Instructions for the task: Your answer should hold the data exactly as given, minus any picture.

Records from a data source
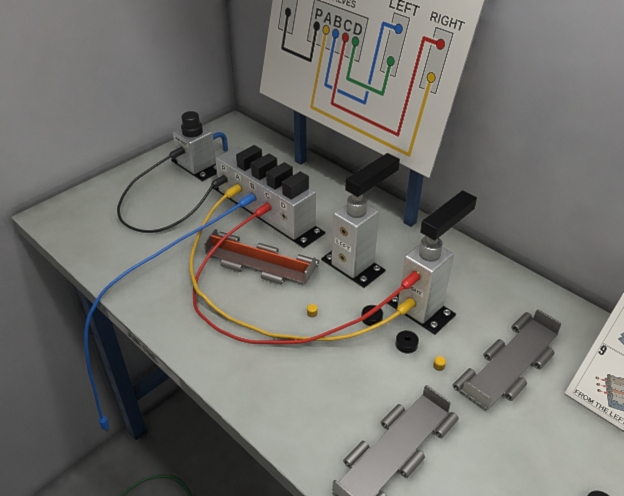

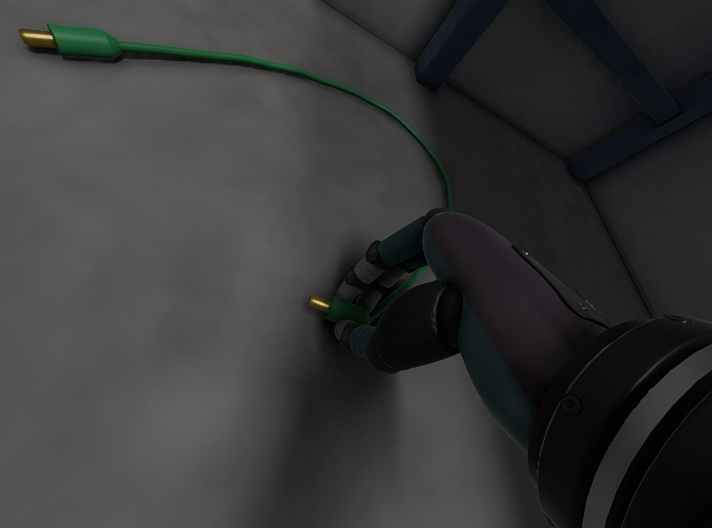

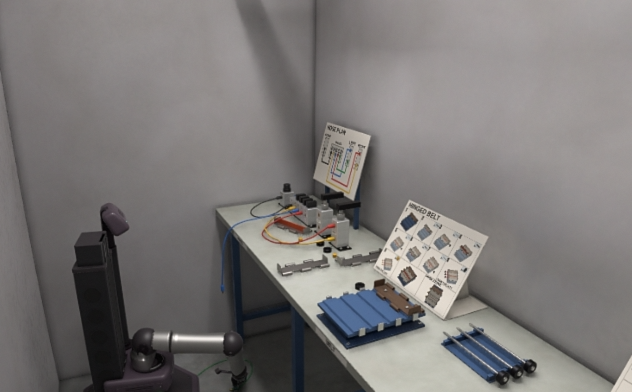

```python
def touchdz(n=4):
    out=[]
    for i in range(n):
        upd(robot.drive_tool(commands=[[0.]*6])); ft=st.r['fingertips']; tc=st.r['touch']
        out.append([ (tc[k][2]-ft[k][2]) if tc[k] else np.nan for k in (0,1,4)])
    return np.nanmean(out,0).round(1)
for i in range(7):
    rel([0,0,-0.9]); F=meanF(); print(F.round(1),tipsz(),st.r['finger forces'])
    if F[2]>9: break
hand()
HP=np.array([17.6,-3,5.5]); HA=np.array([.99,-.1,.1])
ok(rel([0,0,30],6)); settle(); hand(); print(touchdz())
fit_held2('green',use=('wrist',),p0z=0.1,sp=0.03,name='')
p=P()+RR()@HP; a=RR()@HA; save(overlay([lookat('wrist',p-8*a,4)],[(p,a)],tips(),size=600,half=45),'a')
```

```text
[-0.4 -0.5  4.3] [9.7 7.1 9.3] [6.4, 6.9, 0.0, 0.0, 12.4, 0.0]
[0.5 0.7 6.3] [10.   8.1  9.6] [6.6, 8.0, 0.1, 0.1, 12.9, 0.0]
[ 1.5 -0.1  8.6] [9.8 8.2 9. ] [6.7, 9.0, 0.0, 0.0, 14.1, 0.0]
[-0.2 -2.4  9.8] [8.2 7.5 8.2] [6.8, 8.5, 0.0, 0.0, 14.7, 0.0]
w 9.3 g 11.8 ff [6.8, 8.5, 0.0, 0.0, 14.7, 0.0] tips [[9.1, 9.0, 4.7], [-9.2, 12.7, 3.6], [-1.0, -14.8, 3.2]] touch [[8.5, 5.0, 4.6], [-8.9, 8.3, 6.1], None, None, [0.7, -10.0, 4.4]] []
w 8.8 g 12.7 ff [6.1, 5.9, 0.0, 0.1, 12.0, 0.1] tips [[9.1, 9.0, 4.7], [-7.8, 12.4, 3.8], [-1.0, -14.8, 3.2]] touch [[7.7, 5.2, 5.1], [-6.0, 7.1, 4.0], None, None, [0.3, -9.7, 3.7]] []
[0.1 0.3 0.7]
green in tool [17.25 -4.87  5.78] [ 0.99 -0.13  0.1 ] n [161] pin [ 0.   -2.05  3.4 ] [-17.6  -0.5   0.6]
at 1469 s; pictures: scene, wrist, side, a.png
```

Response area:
```python
def touchdz(n=4):
    out=[]
    for i in range(n):
        upd(robot.drive_tool(commands=[[0.]*6])); ft=st.r['fingertips']; tc=st.r['touch']
        out.append([ (tc[k][2]-ft[k][2]) if tc[k] else np.nan for k in (0,1,4)])
    return np.nanmean(out,0).round(1)
for i in range(7):
    rel([0,0,-0.9]); F=meanF(); print(F.round(1),tipsz(),st.r['finger forces'])
    if F[2]>9: break
hand()
HP=np.array([17.6,-3,5.5]); HA=np.array([.99,-.1,.1])
ok(rel([0,0,30],6)); settle(); hand(); print(touchdz())
fit_held2('green',use=('wrist',),p0z=0.1,sp=0.03,name='')
p=P()+RR()@HP; a=RR()@HA; save(overlay([lookat('wrist',p-8*a,4)],[(p,a)],tips(),size=600,half=45),'a')
```

```text
[-0.4 -0.5  4.3] [9.7 7.1 9.3] [6.4, 6.9, 0.0, 0.0, 12.4, 0.0]
[0.5 0.7 6.3] [10.   8.1  9.6] [6.6, 8.0, 0.1, 0.1, 12.9, 0.0]
[ 1.5 -0.1  8.6] [9.8 8.2 9. ] [6.7, 9.0, 0.0, 0.0, 14.1, 0.0]
[-0.2 -2.4  9.8] [8.2 7.5 8.2] [6.8, 8.5, 0.0, 0.0, 14.7, 0.0]
w 9.3 g 11.8 ff [6.8, 8.5, 0.0, 0.0, 14.7, 0.0] tips [[9.1, 9.0, 4.7], [-9.2, 12.7, 3.6], [-1.0, -14.8, 3.2]] touch [[8.5, 5.0, 4.6], [-8.9, 8.3, 6.1], None, None, [0.7, -10.0, 4.4]] []
w 8.8 g 12.7 ff [6.1, 5.9, 0.0, 0.1, 12.0, 0.1] tips [[9.1, 9.0, 4.7], [-7.8, 12.4, 3.8], [-1.0, -14.8, 3.2]] touch [[7.7, 5.2, 5.1], [-6.0, 7.1, 4.0], None, None, [0.3, -9.7, 3.7]] []
[0.1 0.3 0.7]
green in tool [17.25 -4.87  5.78] [ 0.99 -0.13  0.1 ] n [161] pin [ 0.   -2.05  3.4 ] [-17.6  -0.5   0.6]
at 1469 s; pictures: scene, wrist, side, a.png
```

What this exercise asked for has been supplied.